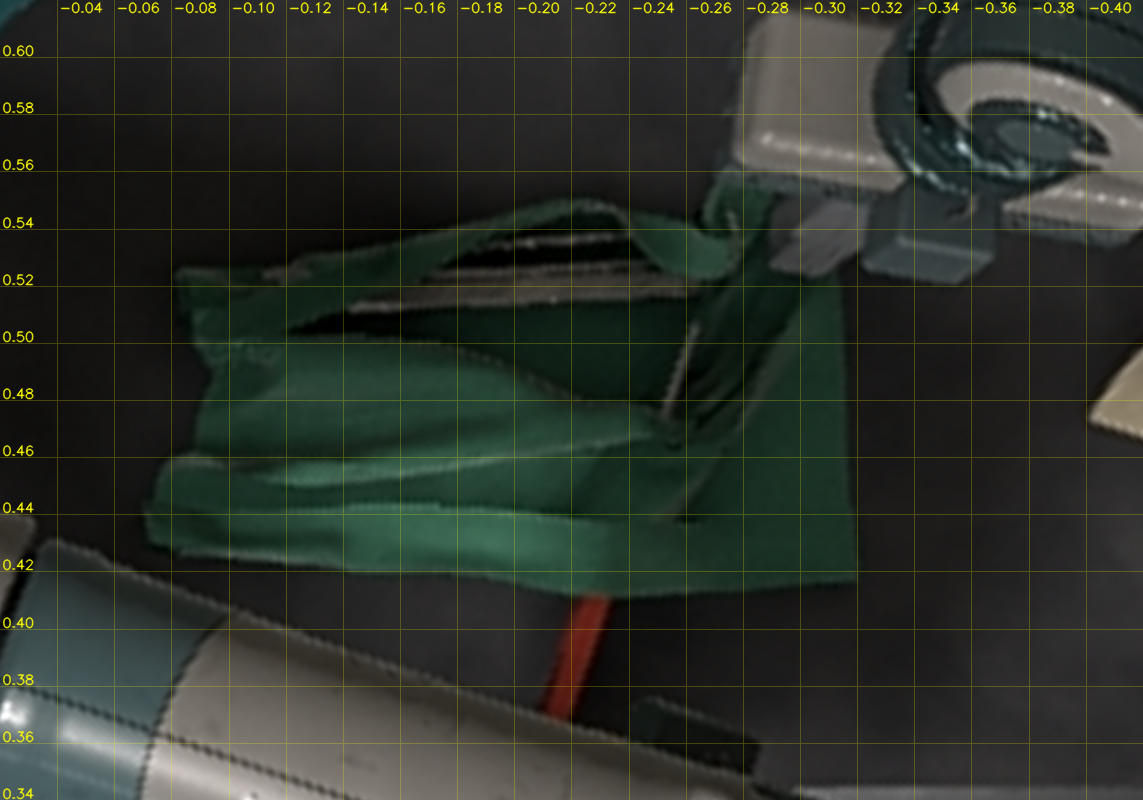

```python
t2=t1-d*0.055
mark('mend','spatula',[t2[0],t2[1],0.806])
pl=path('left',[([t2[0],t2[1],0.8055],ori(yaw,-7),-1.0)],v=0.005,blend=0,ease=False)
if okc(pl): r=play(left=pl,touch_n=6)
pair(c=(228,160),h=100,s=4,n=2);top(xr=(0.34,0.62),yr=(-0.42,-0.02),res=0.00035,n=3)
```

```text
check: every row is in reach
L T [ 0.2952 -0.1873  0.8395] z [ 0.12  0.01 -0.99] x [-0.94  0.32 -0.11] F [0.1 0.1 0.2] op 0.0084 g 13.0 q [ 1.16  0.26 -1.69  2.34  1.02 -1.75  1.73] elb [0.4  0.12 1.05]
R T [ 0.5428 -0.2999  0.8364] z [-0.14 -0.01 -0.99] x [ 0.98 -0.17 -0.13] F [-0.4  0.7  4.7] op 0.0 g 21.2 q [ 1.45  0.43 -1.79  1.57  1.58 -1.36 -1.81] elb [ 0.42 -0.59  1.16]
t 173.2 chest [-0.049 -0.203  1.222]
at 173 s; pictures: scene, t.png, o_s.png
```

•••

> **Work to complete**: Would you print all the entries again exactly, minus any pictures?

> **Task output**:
```python
t2=t1-d*0.055
mark('mend','spatula',[t2[0],t2[1],0.806])
pl=path('left',[([t2[0],t2[1],0.8055],ori(yaw,-7),-1.0)],v=0.005,blend=0,ease=False)
if okc(pl): r=play(left=pl,touch_n=6)
pair(c=(228,160),h=100,s=4,n=2);top(xr=(0.34,0.62),yr=(-0.42,-0.02),res=0.00035,n=3)
```

```text
check: every row is in reach
L T [ 0.2952 -0.1873  0.8395] z [ 0.12  0.01 -0.99] x [-0.94  0.32 -0.11] F [0.1 0.1 0.2] op 0.0084 g 13.0 q [ 1.16  0.26 -1.69  2.34  1.02 -1.75  1.73] elb [0.4  0.12 1.05]
R T [ 0.5428 -0.2999  0.8364] z [-0.14 -0.01 -0.99] x [ 0.98 -0.17 -0.13] F [-0.4  0.7  4.7] op 0.0 g 21.2 q [ 1.45  0.43 -1.79  1.57  1.58 -1.36 -1.81] elb [ 0.42 -0.59  1.16]
t 173.2 chest [-0.049 -0.203  1.222]
at 173 s; pictures: scene, t.png, o_s.png
```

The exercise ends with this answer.